Communication scientifique
Séance du 16 mai 2006

Les maladies infectieuses. De l’importance d’une activité coordonnée à l’échelle européenne

Volker ter Meulen *

Résumé

Les maladies infectieuses représentent un problème de santé majeur, tant pour les pays développés, que pour les pays émergents. Envisagées à l’échelon mondial, les maladies infectieuses sont, en effet, à l’origine d’environ un tiers de tous les décès (46 % des causes de morts dans les pays en voie de développement). D’importants appels ont été lancés travers le monde dans le but d’améliorer les systèmes de santé publique, compte tenu des dangers croissants que présentent les maladies infectieuses, du fait d’un ensemble de microbes d’apparition récente ou résurgents, tels le SRAS, la tuberculose, le sida, la légionellose, le microbe Ebola, l’encéphalite du Nil, les infections nosocomiales opportunistes, les nouvelles variétés de grippe. Ces facteurs sont également associés à des problèmes de sécurité microbiologiques des aliments et au rôle joué par le développement des voyages internationaux, par la croissance du commerce mondial de l’agriculture, tous éléments qui s’intègrent dans les mailles du bioterrorisme. Les maladies infectieuses animales (aux conséquences vitales) tels la grippe aviaire, le virus du singe, les maladies dues aux aliments, transmissibles ou non à l’homme, les maladies végétales, posent, elles aussi, des problèmes, et représentent autant de cibles potentielles pour le bioterrorisme. Et, même si nous disposons d’antibiotiques et de vaccins, les défis persistent dans la lutte contre les micro-organismes, car l’on assiste à une augmentation des résistances antibactériennes et antivirales. Les stratégies vaccinales, quant à elles, peuvent échouer du fait de leur coût trop élevé pour les pays en voie de développement, voire de l’opposition rencontrée dans certains pays de l’Union Européenne, sans sous-estimer les variations antigéniques de certains microorganismes, et de certains virus. L’Académie Allemande des Sciences Leopoldina, en collaboration avec le Comité Consultatif de l’Académie Européenne des Sciences, a précisé quelles devaient être les actions à entreprendre pour lutter contre les maladies infectieuses, et identifié les zones les plus exposées, autant de réalités auxquelles les responsables politiques de l’union Européenne devront faire face.
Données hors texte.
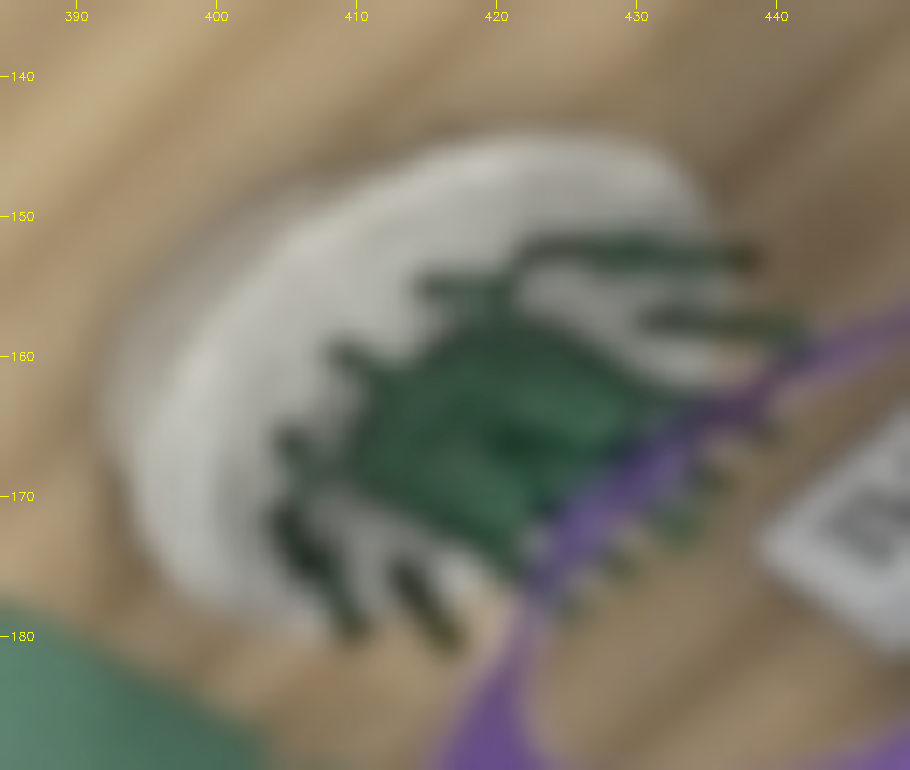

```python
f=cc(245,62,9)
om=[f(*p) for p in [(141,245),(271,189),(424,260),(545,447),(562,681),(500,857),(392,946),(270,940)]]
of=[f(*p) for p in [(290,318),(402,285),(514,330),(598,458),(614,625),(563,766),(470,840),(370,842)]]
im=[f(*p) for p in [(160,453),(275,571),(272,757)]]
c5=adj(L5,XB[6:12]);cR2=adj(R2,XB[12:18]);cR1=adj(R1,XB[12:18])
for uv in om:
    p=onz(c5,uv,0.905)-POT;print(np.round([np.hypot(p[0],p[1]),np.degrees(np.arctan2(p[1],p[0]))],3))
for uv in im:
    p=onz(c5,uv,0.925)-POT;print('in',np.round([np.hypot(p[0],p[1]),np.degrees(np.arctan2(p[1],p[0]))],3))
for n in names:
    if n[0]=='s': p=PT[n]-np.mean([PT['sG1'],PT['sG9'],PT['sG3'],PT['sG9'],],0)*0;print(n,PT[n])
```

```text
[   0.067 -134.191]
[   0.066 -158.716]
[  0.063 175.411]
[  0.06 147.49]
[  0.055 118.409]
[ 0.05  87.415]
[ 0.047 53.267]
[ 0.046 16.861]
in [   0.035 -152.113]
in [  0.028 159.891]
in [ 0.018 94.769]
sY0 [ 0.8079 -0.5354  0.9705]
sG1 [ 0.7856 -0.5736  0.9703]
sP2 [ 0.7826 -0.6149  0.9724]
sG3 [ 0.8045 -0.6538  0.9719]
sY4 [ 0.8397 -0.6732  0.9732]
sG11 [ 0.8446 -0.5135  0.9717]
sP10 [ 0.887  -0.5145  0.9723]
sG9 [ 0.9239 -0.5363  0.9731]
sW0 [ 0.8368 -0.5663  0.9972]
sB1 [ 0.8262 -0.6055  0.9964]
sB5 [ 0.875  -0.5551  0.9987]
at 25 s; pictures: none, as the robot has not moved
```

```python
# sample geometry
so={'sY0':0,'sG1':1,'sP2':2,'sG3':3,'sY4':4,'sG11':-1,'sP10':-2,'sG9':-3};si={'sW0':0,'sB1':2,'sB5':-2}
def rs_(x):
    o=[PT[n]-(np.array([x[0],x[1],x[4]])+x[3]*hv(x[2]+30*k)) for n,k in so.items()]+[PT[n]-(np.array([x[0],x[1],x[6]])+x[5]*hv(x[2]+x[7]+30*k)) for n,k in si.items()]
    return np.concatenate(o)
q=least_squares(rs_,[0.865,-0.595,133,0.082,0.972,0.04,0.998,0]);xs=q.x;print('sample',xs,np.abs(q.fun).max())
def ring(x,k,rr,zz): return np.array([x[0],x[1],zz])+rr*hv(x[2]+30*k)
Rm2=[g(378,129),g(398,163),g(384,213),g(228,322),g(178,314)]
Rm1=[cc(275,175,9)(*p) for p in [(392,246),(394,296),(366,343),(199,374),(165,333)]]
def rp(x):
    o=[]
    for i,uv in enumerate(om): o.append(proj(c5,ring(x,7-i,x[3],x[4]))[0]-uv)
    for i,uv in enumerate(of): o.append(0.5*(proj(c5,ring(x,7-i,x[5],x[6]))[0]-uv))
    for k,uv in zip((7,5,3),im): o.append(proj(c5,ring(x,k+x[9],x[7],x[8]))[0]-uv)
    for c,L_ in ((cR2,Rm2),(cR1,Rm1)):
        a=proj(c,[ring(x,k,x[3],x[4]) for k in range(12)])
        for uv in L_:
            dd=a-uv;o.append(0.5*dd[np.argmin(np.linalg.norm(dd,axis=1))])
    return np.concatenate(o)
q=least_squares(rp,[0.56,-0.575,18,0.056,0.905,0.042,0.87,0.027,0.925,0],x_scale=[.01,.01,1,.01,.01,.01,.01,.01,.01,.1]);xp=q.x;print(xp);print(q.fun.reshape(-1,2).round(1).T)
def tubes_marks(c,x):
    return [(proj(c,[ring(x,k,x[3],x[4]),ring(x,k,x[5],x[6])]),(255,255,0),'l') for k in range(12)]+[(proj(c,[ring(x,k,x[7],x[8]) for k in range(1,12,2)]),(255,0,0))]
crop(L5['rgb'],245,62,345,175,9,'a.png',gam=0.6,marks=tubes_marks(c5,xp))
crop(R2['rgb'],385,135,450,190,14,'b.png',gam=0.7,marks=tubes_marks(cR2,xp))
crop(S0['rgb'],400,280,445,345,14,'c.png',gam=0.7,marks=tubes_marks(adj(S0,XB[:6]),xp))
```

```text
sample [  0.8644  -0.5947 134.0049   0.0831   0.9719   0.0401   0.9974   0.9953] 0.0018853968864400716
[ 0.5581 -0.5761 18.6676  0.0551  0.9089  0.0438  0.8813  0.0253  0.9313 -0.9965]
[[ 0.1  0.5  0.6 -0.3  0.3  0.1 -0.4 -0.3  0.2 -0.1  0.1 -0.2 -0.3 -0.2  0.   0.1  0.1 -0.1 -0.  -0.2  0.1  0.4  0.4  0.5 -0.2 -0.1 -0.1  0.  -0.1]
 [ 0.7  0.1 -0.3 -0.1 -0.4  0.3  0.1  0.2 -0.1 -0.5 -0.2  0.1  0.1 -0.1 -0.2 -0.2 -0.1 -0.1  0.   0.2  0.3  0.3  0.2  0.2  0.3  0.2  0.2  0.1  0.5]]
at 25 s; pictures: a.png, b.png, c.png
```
Ces priorités seront exposées et discutées.

Le syndrome respiratoire aiguë sévère et la grippe aviaire, apparus ces dernières années, nous ont appris que la menace d’infections susceptibles de contaminer tant l’homme que l’animal, est loin d’avoir disparue. Et encore, il ne s’agit que de la partie immergée de l’iceberg. En effet, chaque année environ 30 % de l’ensemble des décès enregistrés de par le monde sont dus à des maladies infectieuses, dont la majeure
partie revient soit à des infections aiguës intestinales ou respiratoires, comme c’est le cas chez l’enfant, ou encore au sida, à la tuberculose, au paludisme, à la variole.
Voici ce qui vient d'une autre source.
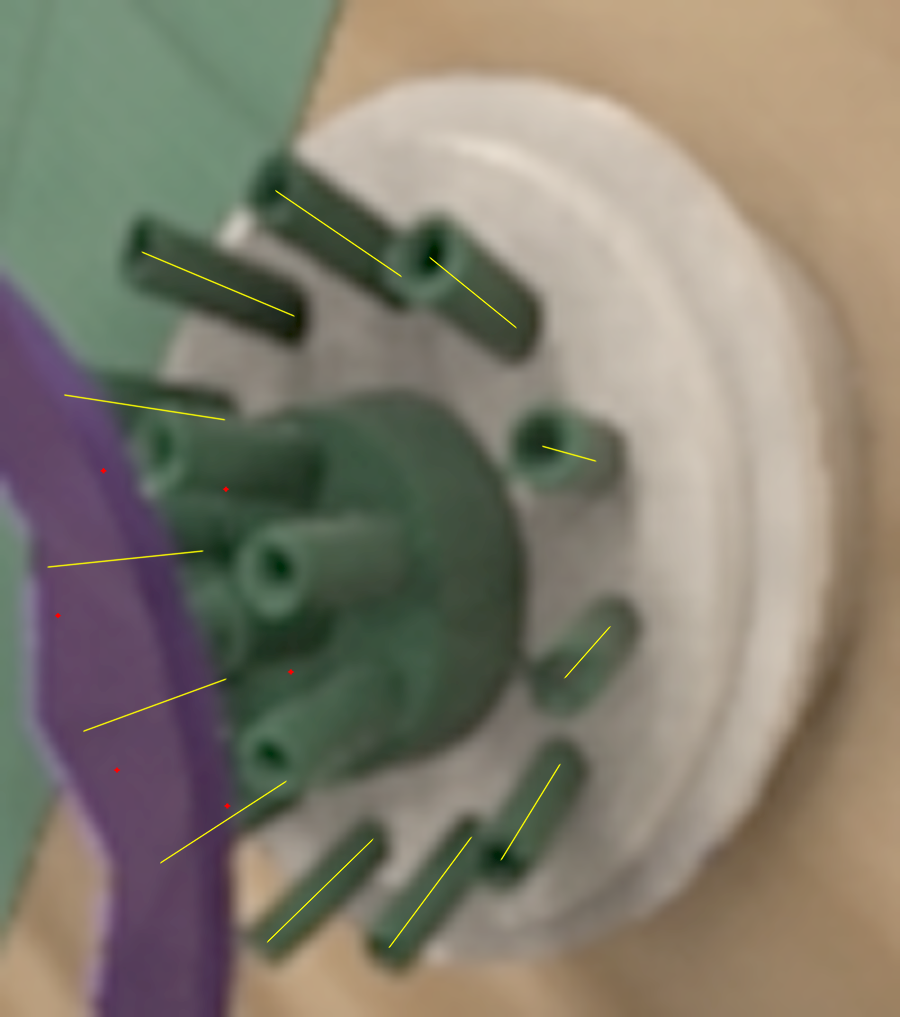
Dans les pays industrialisés, les maladies infectieuses posent un problème majeur à cause notamment du développement de résistances aux antibiotiques et aux thérapeutiques anti-virales. Ainsi un grand nombre d’infections bactériennes ne répondent plus aux mesures thérapeutiques. Rappelons qu’à tout moment, apparaissent de nouveaux agents infectieux face auxquels aucun pays n’est à l’abri. Même s’il s’agit de foyers localisés, leurs conséquences se révèlent dramatiques du point de vue économique et leurs répercussions peuvent s’étendre à l’échelon mondial. Le syndrome respiratoire aigu sévère et la grippe aviaire l’ont démontré d’une manière impressionnante. Par ailleurs, les risques du bio-terrorisme, sujet d’actualité dans le contexte politique mondial, ne devraient pas être sous-évalués. A toutes ces menaces permanentes, des mesures actives et durables doivent être opposées.

État actuel de la recherche en infectiologie. Les bases scientifiques

La compréhension de la pathogénicité d’un agent infectieux exige une connaissance précise des interactions avec son hôte tant à l’échelle de la cellule que des organes.

Des recherches dans ce domaine ont ainsi permis de mieux connaître les mécanismes d’action des toxines bactériennes (tétanos — botulisme — charbon — shigella) pénétrant la cellule et neutralisant ses fonctions vitales. Les facteurs responsables du parasitisme intracellulaire des bactéries et des levures, constituent également des déterminants importants de leur pathogénicité.

Les propriétés pathogènes du virus de la variole sont aussi liées à l’expression de gènes qui favorisent la transmission des particules virales des cellules infectées aux cellules voisines.

Les pouvoirs pathogènes de nombreux microorganismes sont déterminés par leur variabilité génétique. La plupart des facteurs responsables du pouvoir pathogène des bactéries sont associés à ce que l’on appelle des « îlots de pathogénicité ». En l’occurrence, il s’agit de gènes, facilement échangeables, qui codent pour des protéines participant à la virulence. Les « intégrons », responsables de la résistance aux antibiotiques font partie de ce pool génétique éminemment flexible.

La variabilité génétique est particulièrement dangereuse lorsque les agents appartiennent à ce que l’on appelle un « réservoir animal ». Ainsi, les épidémies de grippe qui se développent quand les virus grippaux ou des gènes de ces mêmes virus, sont transférés des oiseaux aquatiques, leur hôte naturel, à l’homme en sont un exemple.

Les agents responsables d’une maladie, ne peuvent survivre qu’à condition de se multiplier massivement chez l’hôte infecté, ce qui les rend facilement transmissibles à d’autres sujets.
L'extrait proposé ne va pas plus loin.